Lead Opinion
¶ 1 Lisа Friedman appeals the trial court’s decision to grant visitation rights to the paternal grandparents of her two children. She contends the court failed to accord sufficient weight to the presumption that her decision to deny visitation was in the children’s best interests, effectively shifting the burden of proof to require her to prove visitation was not in them best interests. For the reasons that follow, we affirm.
¶ 2 We view the record in the light most favorable to upholding the trial court’s decision. Johnson v. Johnson,
¶3 Roels has had supervised parenting time since the separation. He had no legal decision making authority over the children until August 2016, when he and Friedman agreed that while Friedman would retain “final decision making authority,” she would consult with Roels on non-emergency matters. The children received counseling beginning in June 2010 and participated in several family therapy sessions with Roels in 2012, 2013, and 2016. He had been abusive at times during the marriage, including yelling and losing his temper, and “kicking [M.] once” and “holding him and grabbing him once.”
¶4 In April 2014, paternal grandparents David Roels Sr. and Claudia Roels (Grandparents) filed a petition pursuant to A.R.S. § 26-409 to obtain court-ordered visitation. The trial court entered a temporary order allowing them to participate in Roels’s supervised parenting time for a minimum of one hour per month. At that time, they had not spoken to the children in nearly four years, at Friedman’s insistence.
¶ 6 The trial court conducted a two-day hearing in August 2015. Grandparents testified that before the parents’ separation, they had enjoyed a close relationship with the children. They had attended M.’s birth and met R. a week after hers and frequently travelled to Tucson to attend school and sports activities and spend time with the family. On two occasions, they had provided child care during the day for multiple-day periods and were a regular presence in the children’s lives. After the separation, Friedman cut off Grandparents’ access to the children and insisted there be no contact between them.

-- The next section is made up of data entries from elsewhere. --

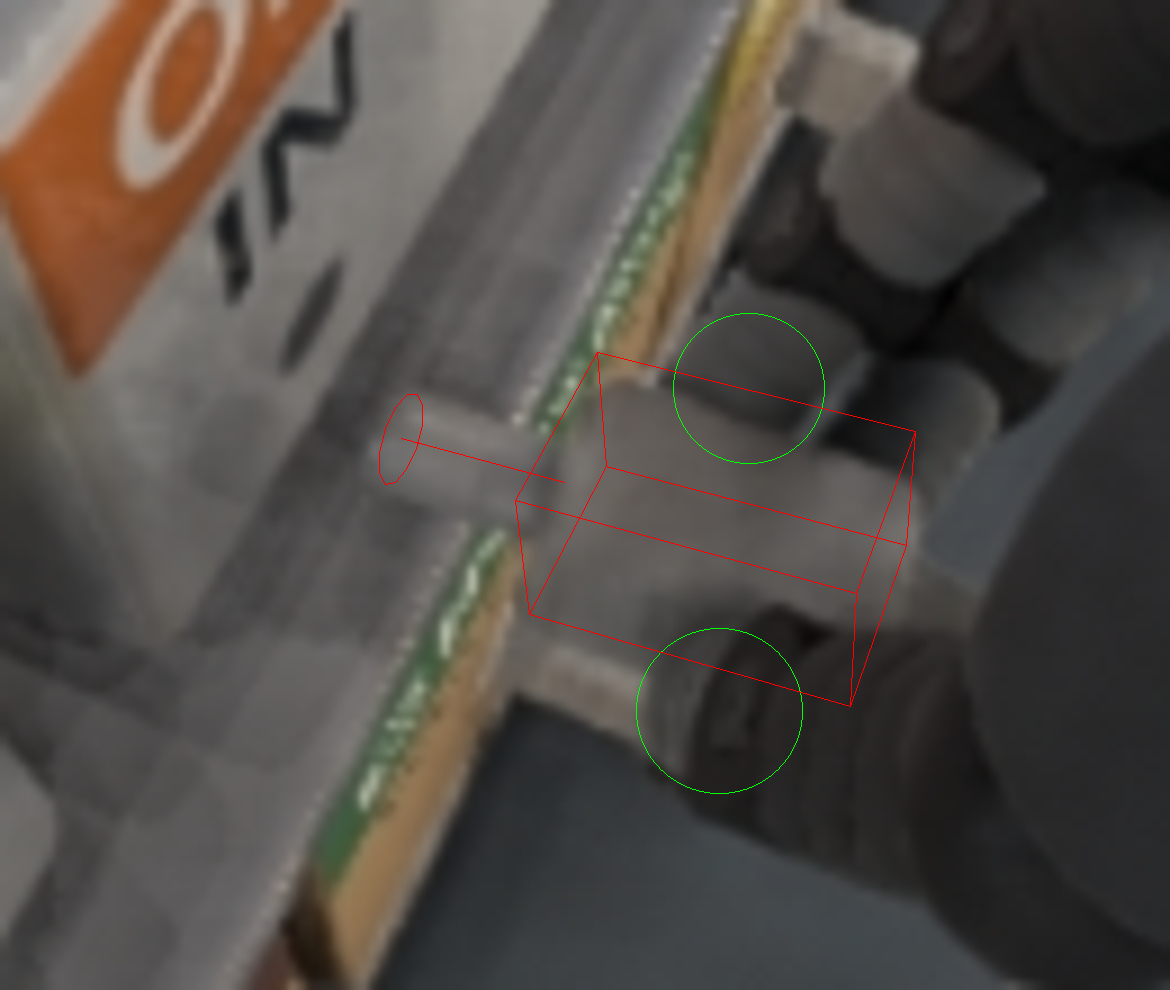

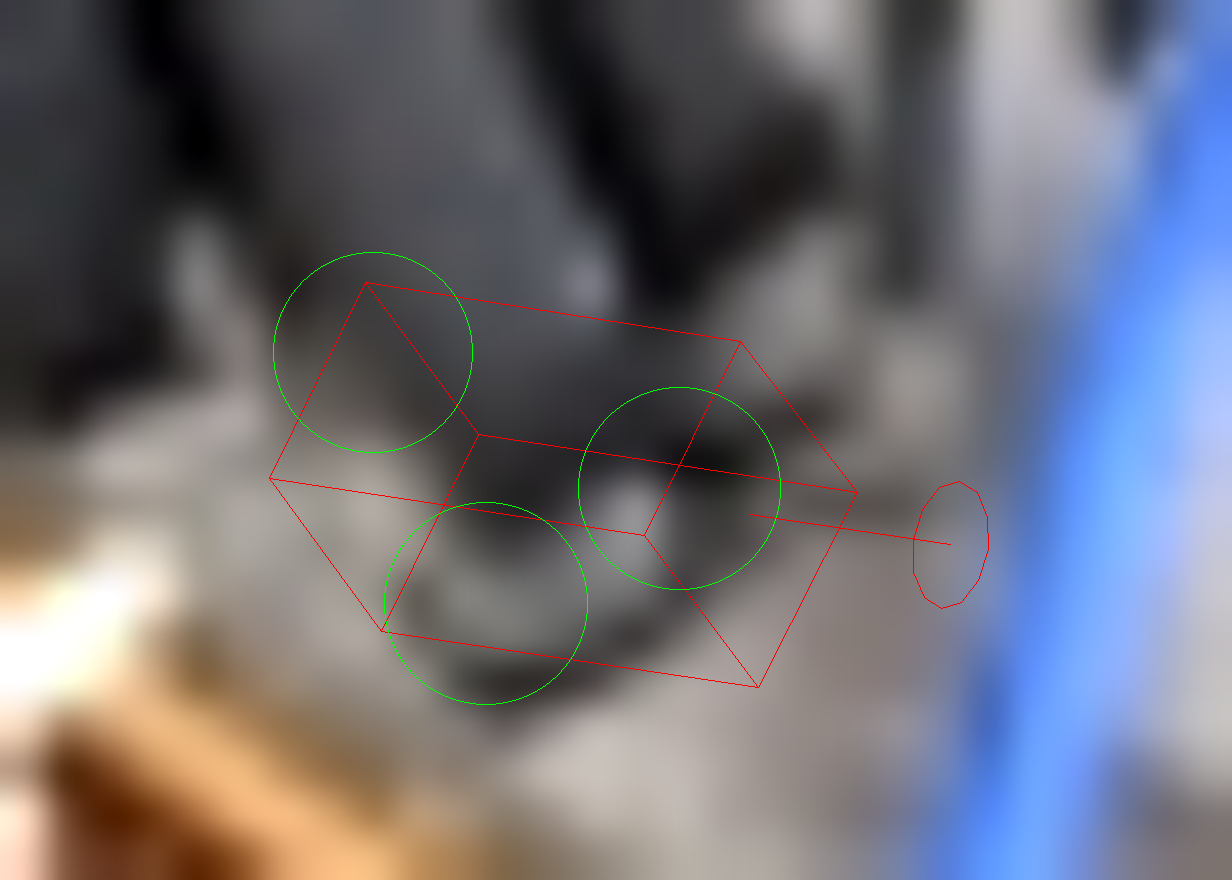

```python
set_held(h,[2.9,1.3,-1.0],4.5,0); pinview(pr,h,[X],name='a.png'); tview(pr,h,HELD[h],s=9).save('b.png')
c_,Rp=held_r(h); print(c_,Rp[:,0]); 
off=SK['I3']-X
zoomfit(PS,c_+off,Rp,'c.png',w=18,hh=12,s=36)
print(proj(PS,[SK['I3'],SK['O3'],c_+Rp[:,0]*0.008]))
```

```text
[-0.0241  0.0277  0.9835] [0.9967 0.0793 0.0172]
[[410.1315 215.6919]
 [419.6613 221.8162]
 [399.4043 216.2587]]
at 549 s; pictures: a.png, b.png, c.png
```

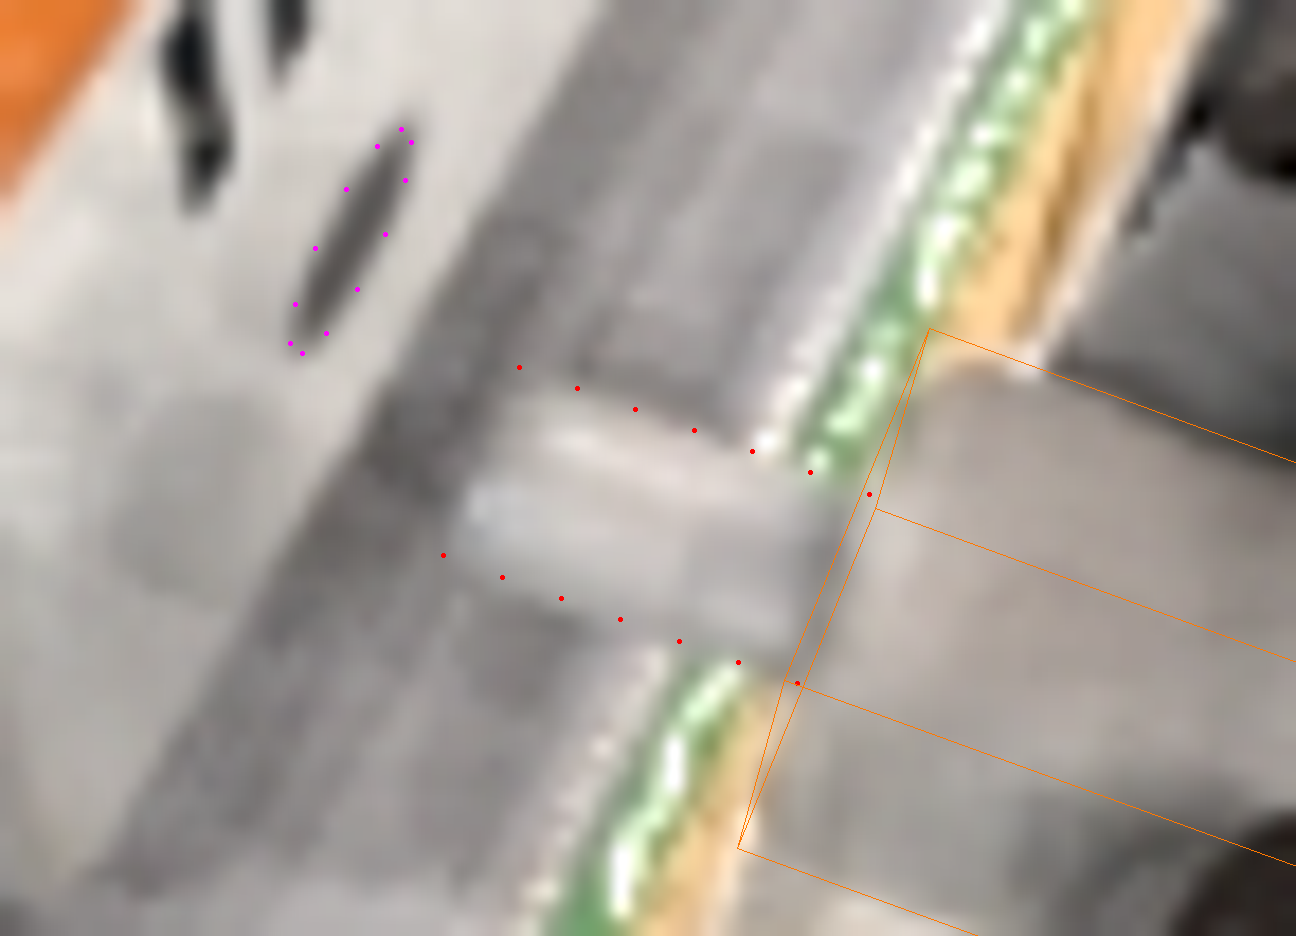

Grandparents, however, attempted to maintain contact by sending the children cards and gifts for their birthdays and holidays.
¶ 6 The children were initially averse to reuniting with their grandparents: Roels testified that when he first had spoken to them about the visits, M, had stated he “d[id]n’t want [Grandparents] to come.” After the first visit, however, “there just wasn’t any apprehension or ... tension.” Delana Cota, a family support specialist who supervised the first visit, described the children’s initial reaction to their grandparents as “quiet” and “awkward,” but recognized that “the mood of the visit elevated ... [and] [b]eeame more comfortable.” When Grandparents left, Cota overheard M. and R. discussing the visit and heard R. ask M., “Do you agree with me, it wаs good with grandparents,” to which M. said, “Pretty nervous about nothing.” R. then responded, “You would be fine if they came again, are you with me ... I like them coming.”
¶ 7 Bethany Aaronson, another independent visit supervisor, testified that Grandparents planned extensively for their court-ordered visits and the children appeared to enjoy them. She characterized the visits as “very successful” and noted that when Grandparents were around, the activities were more structured and there was “more laughing, more kidding around” and everyone was “a little more involved and engaged.” In contrast, Aaronson described visits with only Roels as “unstructurеd” with “[t]he children often spending] a lot of time looldng at their devices.” But when Grandparents were present, “the children engaged with the activities, and as a result ... then began engaging with the adults.” On one occasion, “the children spontaneously got up and hugged [Grandparents] a second time before they left.”
¶ 9 The trial court found the expеrt opinions to be of limited usefulness, and in a detailed under-advisement ruling, after considering all relevant evidence, “including the demeanor and credibility of the parties,” determined it was in the children’s best interests to have visitation with their grandparents. The court entered an order entitling Grandparents to video calls with the children every two weeks and allowing them to participate in portions of Roels’s supervised parenting time.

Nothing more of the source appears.